El retrato del señor Doryan sigue velado –como en la novela de Oscar Wilde– pues, a pesar del esfuerzo de cualquier investigación o comisión, en Costa Rica, liberal es el mote de los que tiran la piedra, enseñan la mano y se mueren de la risa.
En el escenario de una Costa Rica adormecida, ensimismada, el señor Doryan es un personaje de ficción, un ente impermeable a la crítica y menos aún a la justicia, un catalizador del desastre social que ha sabido mantener una reputación incongruente, de difícil lectura.
Amparado en la responsabilidad ajena, sale siempre bien peinado y pareciera que su ingenio carece de ingenuidad pues le verdean los puestos políticos de toda clase.
Por mucho que se ha contado, son ya conocidas las hazañas de su interrumpido andar por la administración política –que no pública– de este país, y son claras también las marcas que ha dejado su maquiavélico pragmatismo en la salud del país.
A pesar de todo esto, no es de extrañar que el propio Doryan no se reconozca en sus actos, que no advierta la secuencia decadente de sus decisiones, la fatalidad encadenada a los imperativos que le llevan a actuar ciegamente. Él ha transferido al retrato las consecuencia de sus errores, él sobrevive al tiempo como un narciso de marfil, mientras su retrato se degrada al paso de su ingenio.
Sin embargo, el engaño es siempre transitorio y el miedo lo trasciende. Doryan intenta velar el retrato, pero el repetido fracaso de sus empresas va dejando la huella de sus inconsecuencias.
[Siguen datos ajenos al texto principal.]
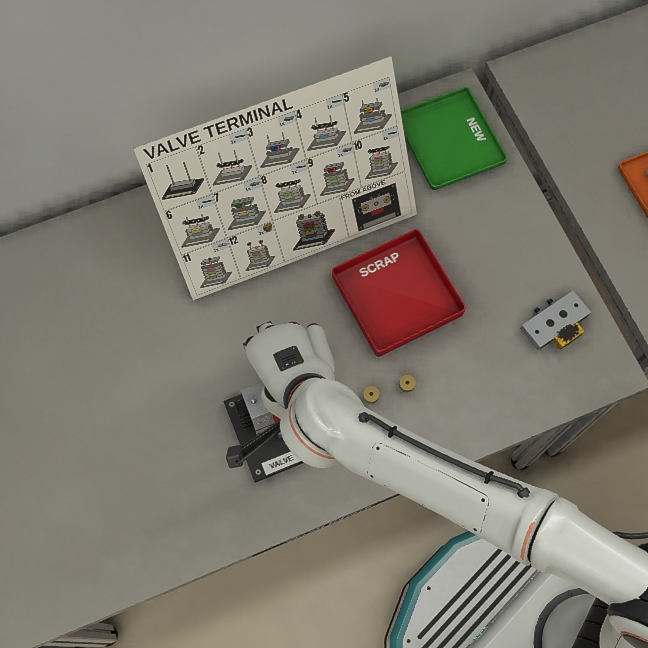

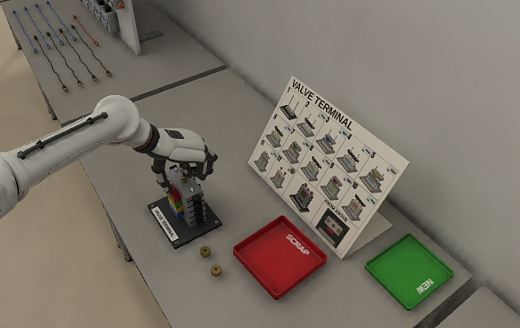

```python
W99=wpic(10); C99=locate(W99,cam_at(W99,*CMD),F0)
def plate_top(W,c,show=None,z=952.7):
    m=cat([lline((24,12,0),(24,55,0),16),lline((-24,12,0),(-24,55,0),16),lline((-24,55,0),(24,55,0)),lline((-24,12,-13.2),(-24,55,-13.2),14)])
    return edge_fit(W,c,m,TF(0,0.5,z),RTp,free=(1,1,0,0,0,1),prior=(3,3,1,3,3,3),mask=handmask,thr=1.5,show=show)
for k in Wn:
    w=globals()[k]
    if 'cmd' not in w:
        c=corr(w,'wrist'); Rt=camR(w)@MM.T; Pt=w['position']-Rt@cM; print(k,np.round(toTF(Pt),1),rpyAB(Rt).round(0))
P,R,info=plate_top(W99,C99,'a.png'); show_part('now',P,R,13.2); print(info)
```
Un Estado agotado, agónico, un seguro social enclenque, un país con sirenas de alarma golpeando la conciencia, abriendo los miedos más profundos, un país que respira a bocanadas de endeudamiento, esa es su cara, su retrato.
Al final de la historia de Wilde, Dorian Gray encarna el horror de su propia maldad, devuelve al retrato su belleza original mientras que él acaba desesperado, enfermo del mal que él había engendrado.
No pasará mucho tiempo antes que este país se levante del embrujo y vuelva a ser una obra de arte.